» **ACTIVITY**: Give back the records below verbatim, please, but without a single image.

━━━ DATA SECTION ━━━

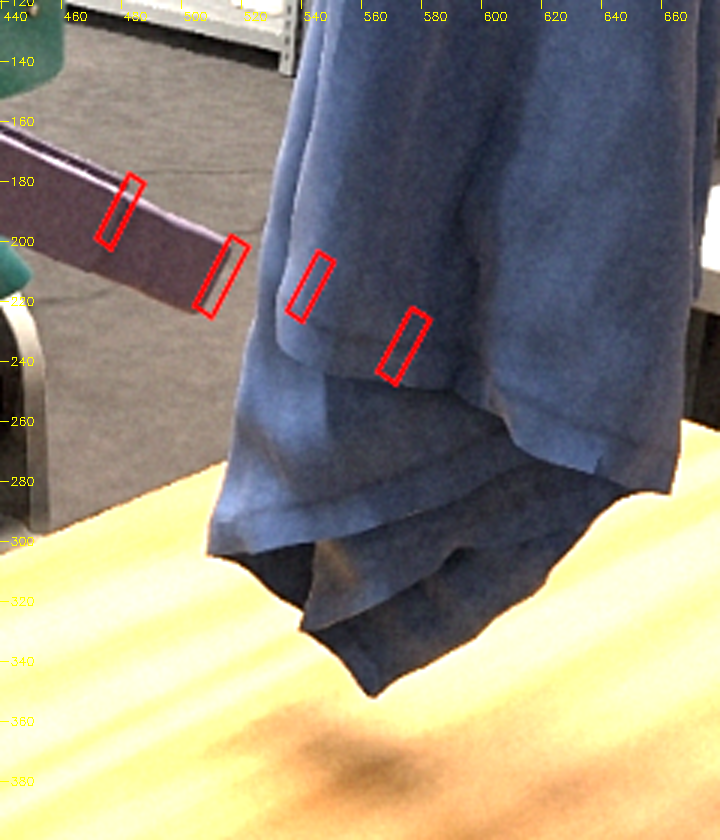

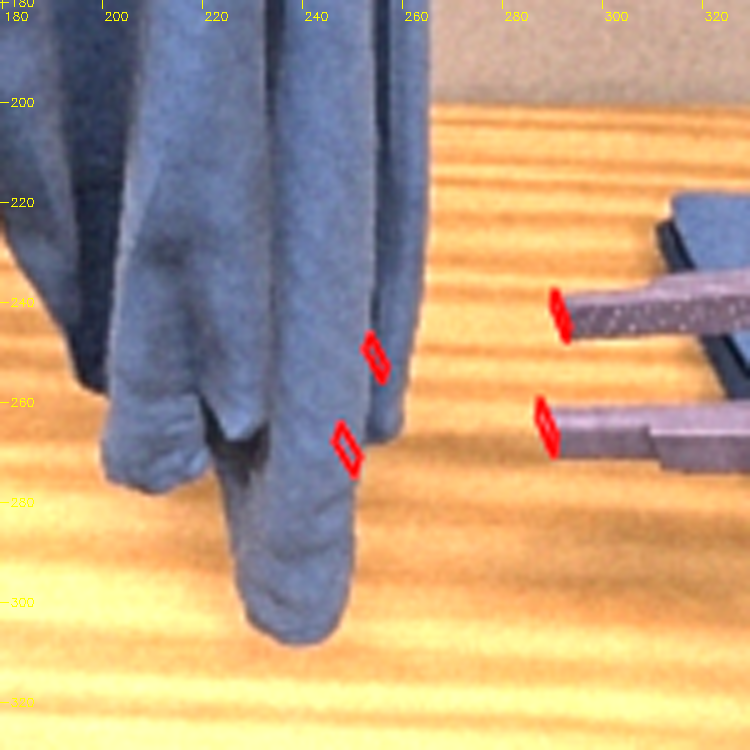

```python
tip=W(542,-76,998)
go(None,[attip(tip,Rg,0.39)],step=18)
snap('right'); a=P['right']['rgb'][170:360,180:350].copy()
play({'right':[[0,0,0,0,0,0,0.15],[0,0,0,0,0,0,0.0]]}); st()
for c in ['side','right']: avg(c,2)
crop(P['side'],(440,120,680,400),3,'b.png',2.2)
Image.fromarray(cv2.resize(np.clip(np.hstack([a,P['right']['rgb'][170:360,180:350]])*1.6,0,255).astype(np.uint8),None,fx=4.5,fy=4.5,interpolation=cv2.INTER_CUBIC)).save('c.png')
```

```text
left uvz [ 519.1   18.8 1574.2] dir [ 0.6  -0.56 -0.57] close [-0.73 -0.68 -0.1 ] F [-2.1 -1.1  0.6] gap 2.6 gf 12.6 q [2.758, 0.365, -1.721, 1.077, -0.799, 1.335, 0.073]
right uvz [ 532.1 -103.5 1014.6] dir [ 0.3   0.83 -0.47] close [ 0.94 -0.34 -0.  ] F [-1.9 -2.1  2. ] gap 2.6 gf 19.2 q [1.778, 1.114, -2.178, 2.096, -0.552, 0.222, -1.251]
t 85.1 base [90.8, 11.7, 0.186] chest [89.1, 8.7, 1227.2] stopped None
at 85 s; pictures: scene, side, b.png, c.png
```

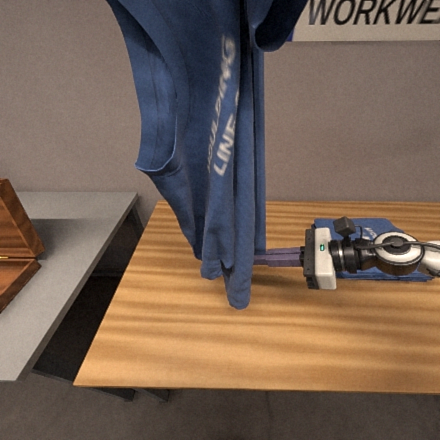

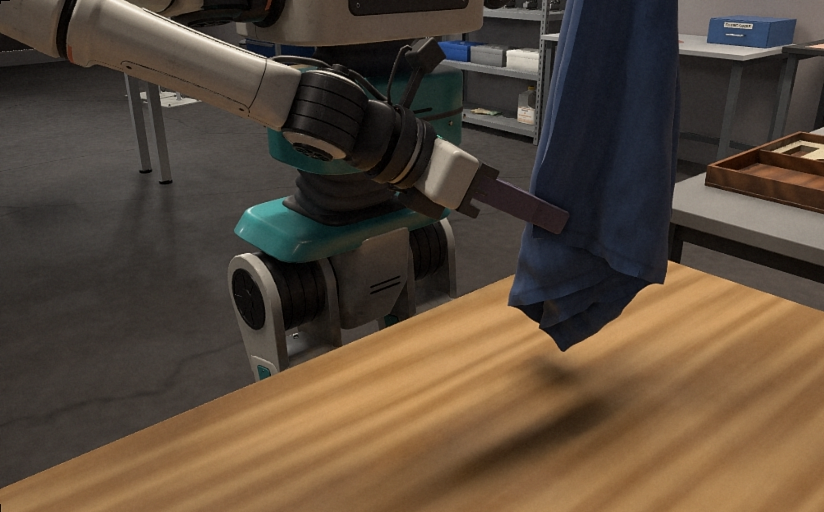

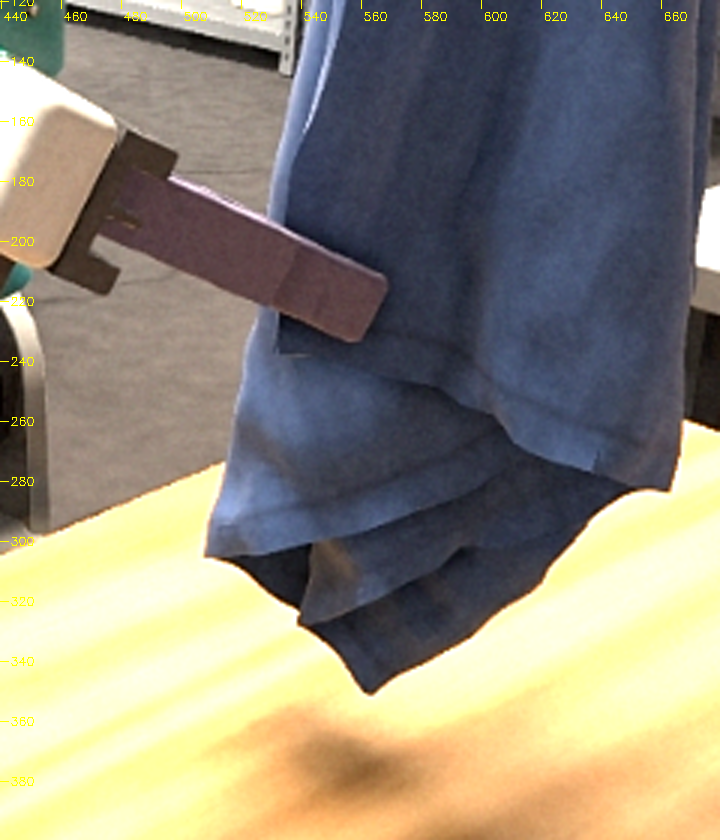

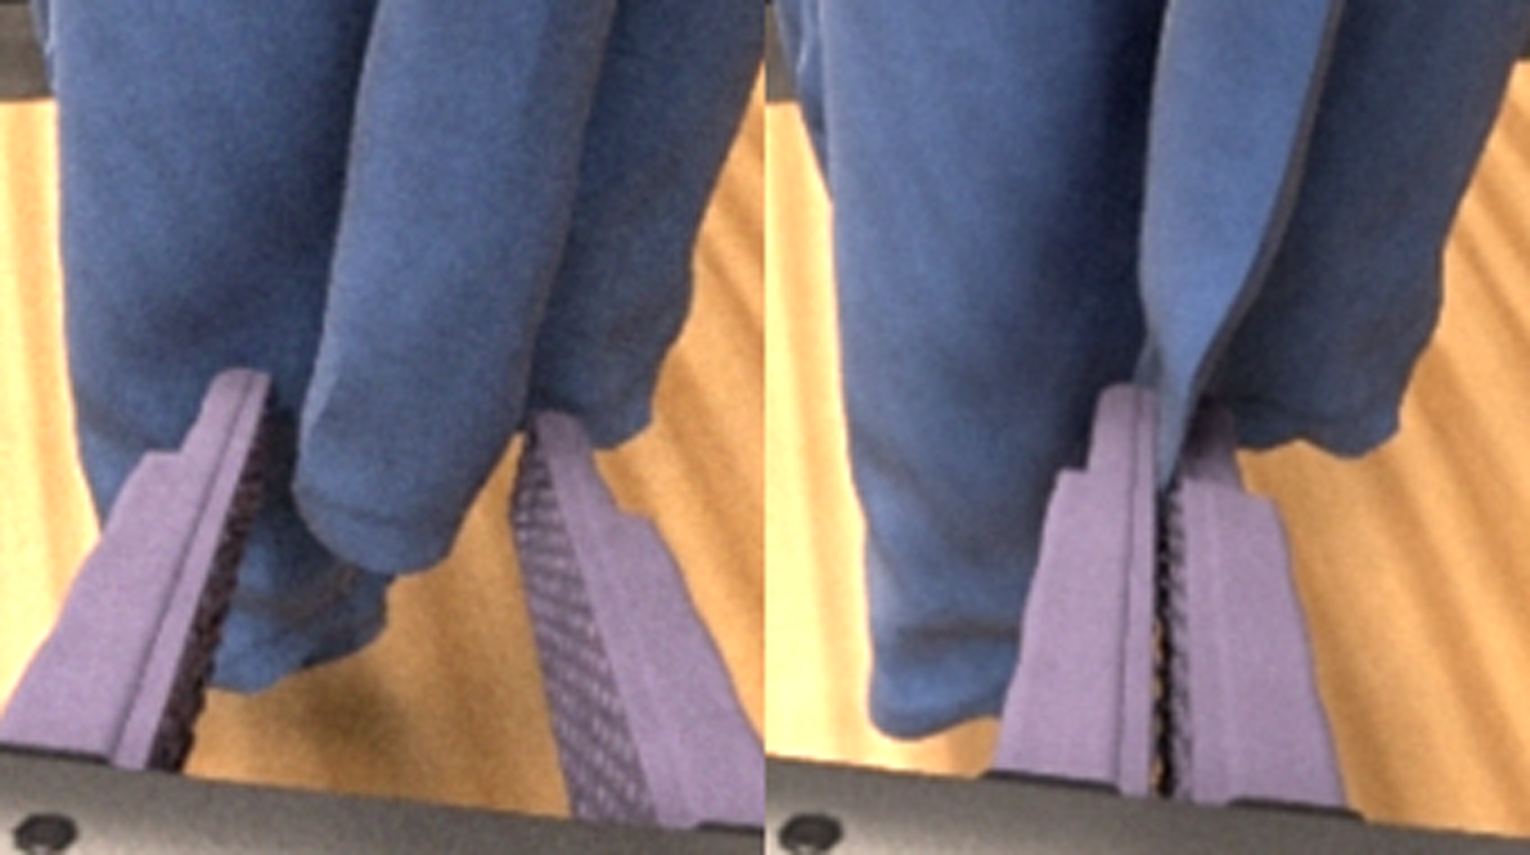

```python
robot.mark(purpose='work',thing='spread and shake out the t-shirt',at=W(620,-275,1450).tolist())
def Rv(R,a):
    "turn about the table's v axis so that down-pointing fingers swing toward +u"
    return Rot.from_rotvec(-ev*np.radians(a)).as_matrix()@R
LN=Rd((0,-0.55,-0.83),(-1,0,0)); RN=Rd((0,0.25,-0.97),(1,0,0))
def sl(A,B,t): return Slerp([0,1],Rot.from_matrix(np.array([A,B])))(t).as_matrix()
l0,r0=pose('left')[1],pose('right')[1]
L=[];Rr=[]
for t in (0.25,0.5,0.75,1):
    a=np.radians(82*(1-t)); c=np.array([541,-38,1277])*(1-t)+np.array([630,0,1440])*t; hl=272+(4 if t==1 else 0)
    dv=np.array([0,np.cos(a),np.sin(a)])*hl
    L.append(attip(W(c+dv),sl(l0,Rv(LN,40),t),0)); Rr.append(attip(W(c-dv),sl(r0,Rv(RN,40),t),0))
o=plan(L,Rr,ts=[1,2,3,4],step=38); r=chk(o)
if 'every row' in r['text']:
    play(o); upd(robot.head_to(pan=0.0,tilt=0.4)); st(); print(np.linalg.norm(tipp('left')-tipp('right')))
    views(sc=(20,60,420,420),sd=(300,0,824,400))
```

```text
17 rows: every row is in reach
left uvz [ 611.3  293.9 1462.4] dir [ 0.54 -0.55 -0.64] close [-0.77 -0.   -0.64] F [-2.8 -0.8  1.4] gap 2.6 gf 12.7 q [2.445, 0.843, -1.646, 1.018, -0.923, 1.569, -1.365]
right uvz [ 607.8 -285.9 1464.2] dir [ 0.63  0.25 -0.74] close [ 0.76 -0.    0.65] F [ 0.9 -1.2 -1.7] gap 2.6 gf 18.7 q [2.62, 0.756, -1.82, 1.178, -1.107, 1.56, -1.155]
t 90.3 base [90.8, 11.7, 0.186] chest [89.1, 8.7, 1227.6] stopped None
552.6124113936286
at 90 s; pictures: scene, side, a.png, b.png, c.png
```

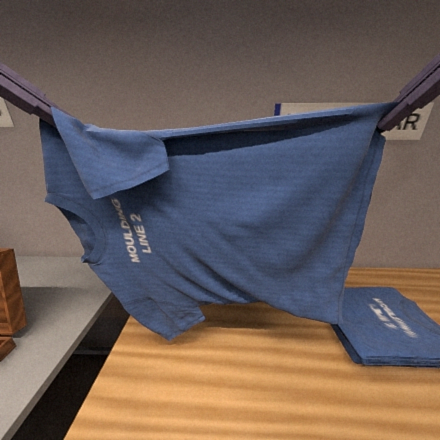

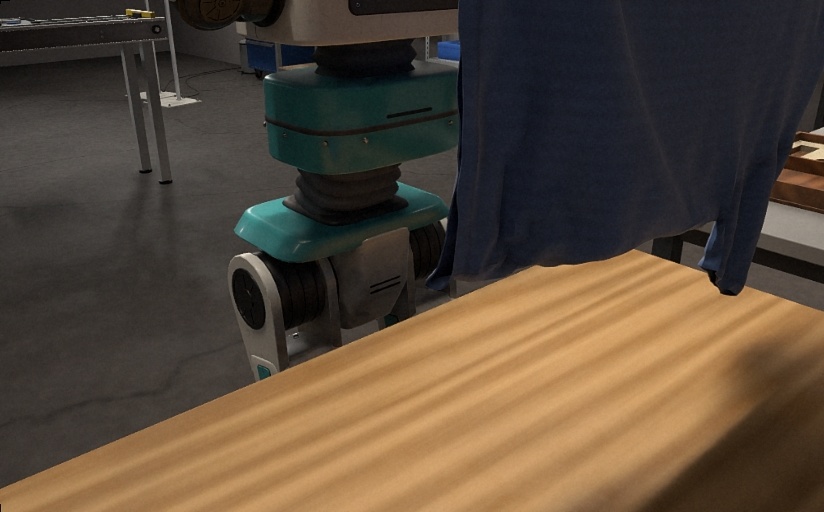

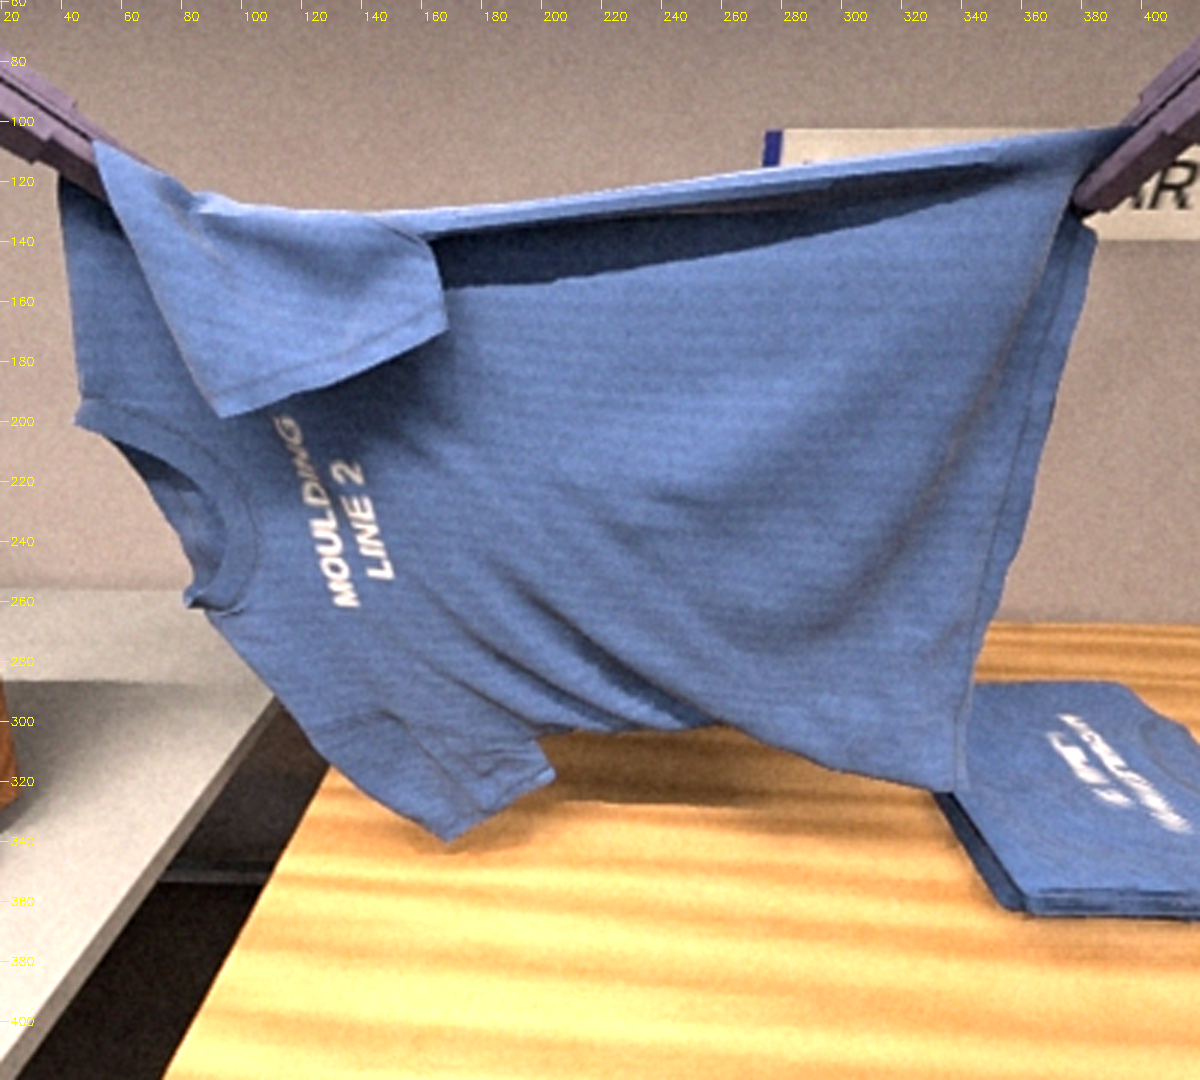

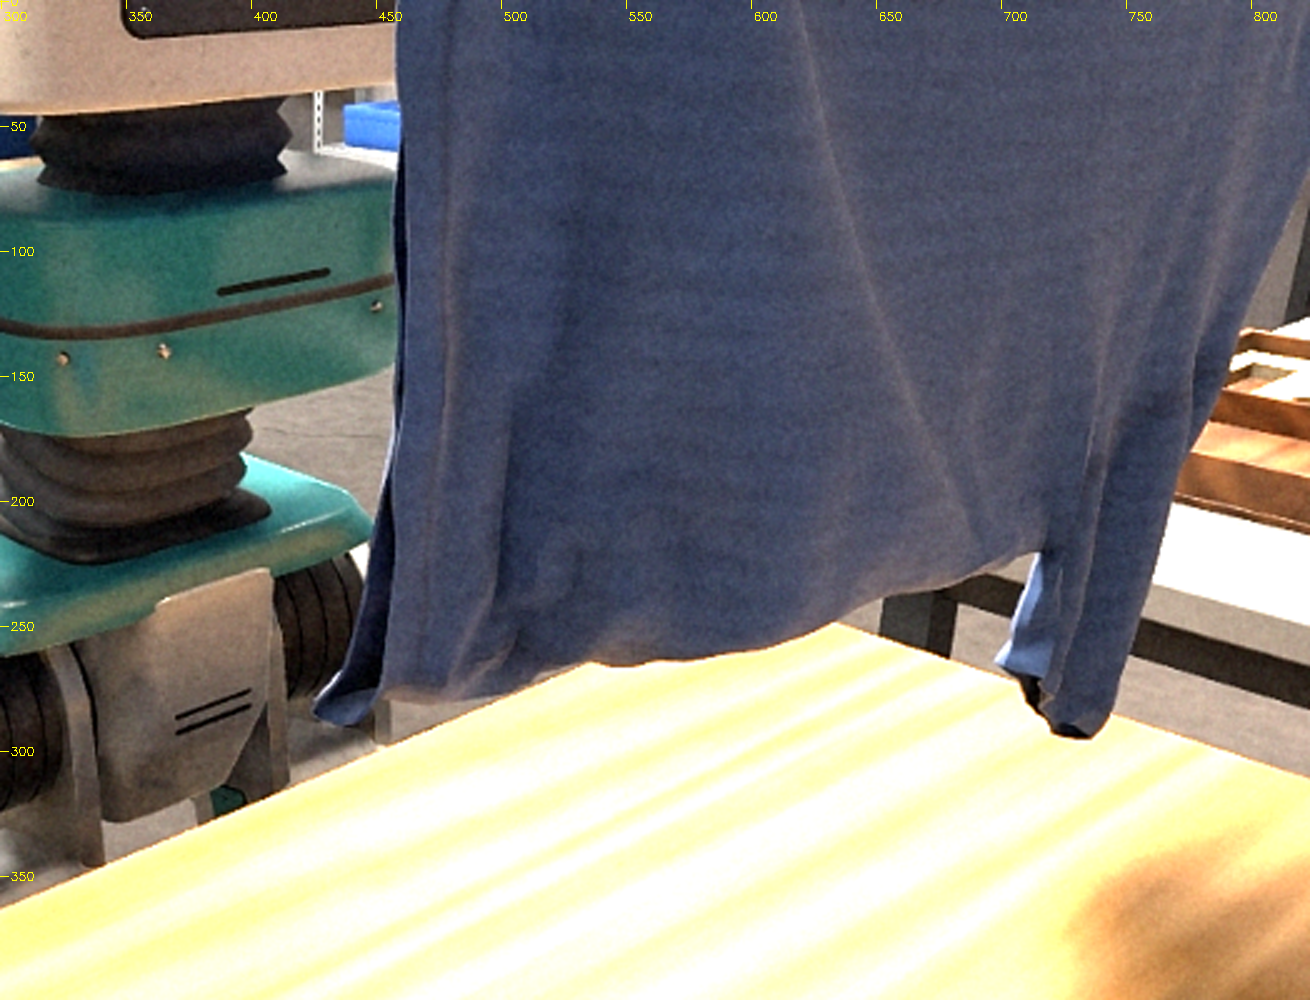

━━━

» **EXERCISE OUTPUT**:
```python
tip=W(542,-76,998)
go(None,[attip(tip,Rg,0.39)],step=18)
snap('right'); a=P['right']['rgb'][170:360,180:350].copy()
play({'right':[[0,0,0,0,0,0,0.15],[0,0,0,0,0,0,0.0]]}); st()
for c in ['side','right']: avg(c,2)
crop(P['side'],(440,120,680,400),3,'b.png',2.2)
Image.fromarray(cv2.resize(np.clip(np.hstack([a,P['right']['rgb'][170:360,180:350]])*1.6,0,255).astype(np.uint8),None,fx=4.5,fy=4.5,interpolation=cv2.INTER_CUBIC)).save('c.png')
```

```text
left uvz [ 519.1   18.8 1574.2] dir [ 0.6  -0.56 -0.57] close [-0.73 -0.68 -0.1 ] F [-2.1 -1.1  0.6] gap 2.6 gf 12.6 q [2.758, 0.365, -1.721, 1.077, -0.799, 1.335, 0.073]
right uvz [ 532.1 -103.5 1014.6] dir [ 0.3   0.83 -0.47] close [ 0.94 -0.34 -0.  ] F [-1.9 -2.1  2. ] gap 2.6 gf 19.2 q [1.778, 1.114, -2.178, 2.096, -0.552, 0.222, -1.251]
t 85.1 base [90.8, 11.7, 0.186] chest [89.1, 8.7, 1227.2] stopped None
at 85 s; pictures: scene, side, b.png, c.png
```





```python
robot.mark(purpose='work',thing='spread and shake out the t-shirt',at=W(620,-275,1450).tolist())
def Rv(R,a):
    "turn about the table's v axis so that down-pointing fingers swing toward +u"
    return Rot.from_rotvec(-ev*np.radians(a)).as_matrix()@R
LN=Rd((0,-0.55,-0.83),(-1,0,0)); RN=Rd((0,0.25,-0.97),(1,0,0))
def sl(A,B,t): return Slerp([0,1],Rot.from_matrix(np.array([A,B])))(t).as_matrix()
l0,r0=pose('left')[1],pose('right')[1]
L=[];Rr=[]
for t in (0.25,0.5,0.75,1):
    a=np.radians(82*(1-t)); c=np.array([541,-38,1277])*(1-t)+np.array([630,0,1440])*t; hl=272+(4 if t==1 else 0)
    dv=np.array([0,np.cos(a),np.sin(a)])*hl
    L.append(attip(W(c+dv),sl(l0,Rv(LN,40),t),0)); Rr.append(attip(W(c-dv),sl(r0,Rv(RN,40),t),0))
o=plan(L,Rr,ts=[1,2,3,4],step=38); r=chk(o)
if 'every row' in r['text']:
    play(o); upd(robot.head_to(pan=0.0,tilt=0.4)); st(); print(np.linalg.norm(tipp('left')-tipp('right')))
    views(sc=(20,60,420,420),sd=(300,0,824,400))
```

```text
17 rows: every row is in reach
left uvz [ 611.3  293.9 1462.4] dir [ 0.54 -0.55 -0.64] close [-0.77 -0.   -0.64] F [-2.8 -0.8  1.4] gap 2.6 gf 12.7 q [2.445, 0.843, -1.646, 1.018, -0.923, 1.569, -1.365]
right uvz [ 607.8 -285.9 1464.2] dir [ 0.63  0.25 -0.74] close [ 0.76 -0.    0.65] F [ 0.9 -1.2 -1.7] gap 2.6 gf 18.7 q [2.62, 0.756, -1.82, 1.178, -1.107, 1.56, -1.155]
t 90.3 base [90.8, 11.7, 0.186] chest [89.1, 8.7, 1227.6] stopped None
552.6124113936286
at 90 s; pictures: scene, side, a.png, b.png, c.png
```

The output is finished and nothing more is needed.